Polyphenylene oxide (PPO), as one of the significant low-dielectric resins, plays a critical role in the electronic packaging of 5.5G/6G communications and artificial intelligence. However, the high-performance application of PPO is limited by its thermoplastic nature. Designing PPO with thermosetting characteristics while enhancing its thermal resistance, low dielectric properties and processability posed a critical challenge. Herein, a novel ambient moisture-curable silane-modified PPO (SLPPO) was designed and synthesized through precisely grafting diallylamine onto the backbone of PPO, and followed by efficiently coupling with γ-mercaptopropyl trimethoxysilane (MPTMS). SLPPO presented high self-crosslinking density, as well as processability and formability characteristics at ambient temperature. The intrinsically non-polar rigid backbone and densely crosslinked non-polar silane side chains imparted ultralow dielectric properties to the thermoset (SLPPO₁₉DBT, where DBT was the catalyst dibutyltin dilaurate), concurrently enabling synergistic enhancements in thermal resistance (T_g of 263.8 °C), low-dielectric performance (D_k = 2.40, D_f = 0.0017, 10 GHz) and exceptional flame retardancy.
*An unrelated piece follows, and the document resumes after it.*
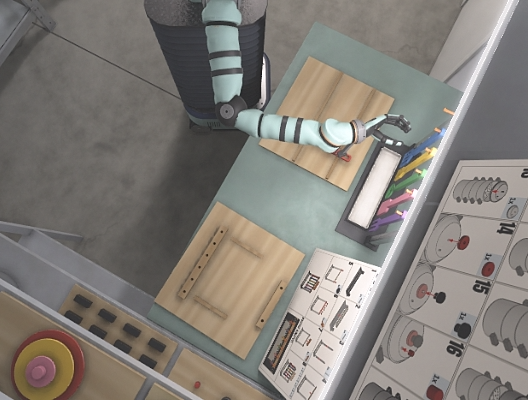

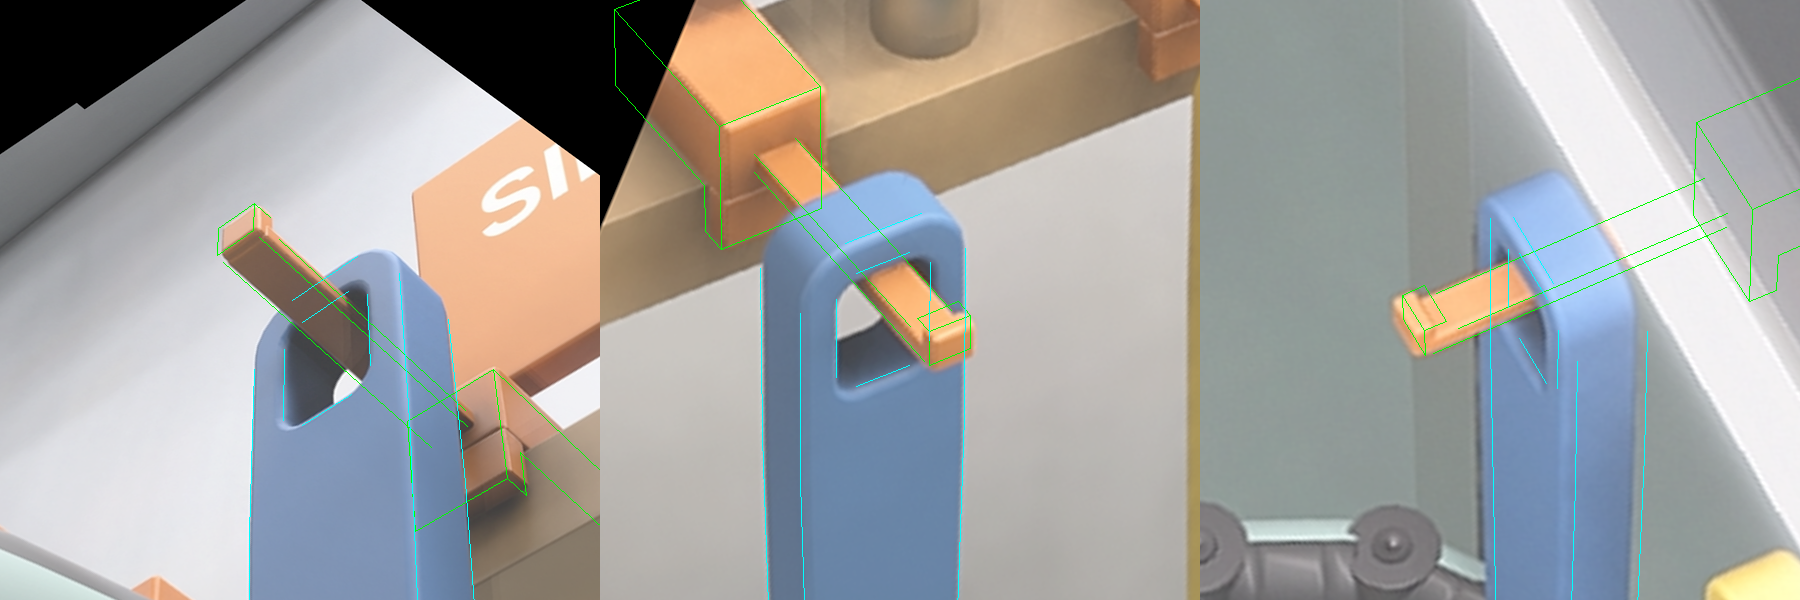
In addition, the toughness of SLPPO can be tailored feasibly by incorporating bis(hydroxyl-terminated) polydimethylsiloxane via an in-situ reaction-mediated phase separation. Furthermore, we further engineered two application formats: printed circuit boards prepreg and extreme-environment-resistant superhydrophobic coatings. This work provides an insight for transforming thermoplastics into functional thermosets, extending promise for their applications in electronic packaging.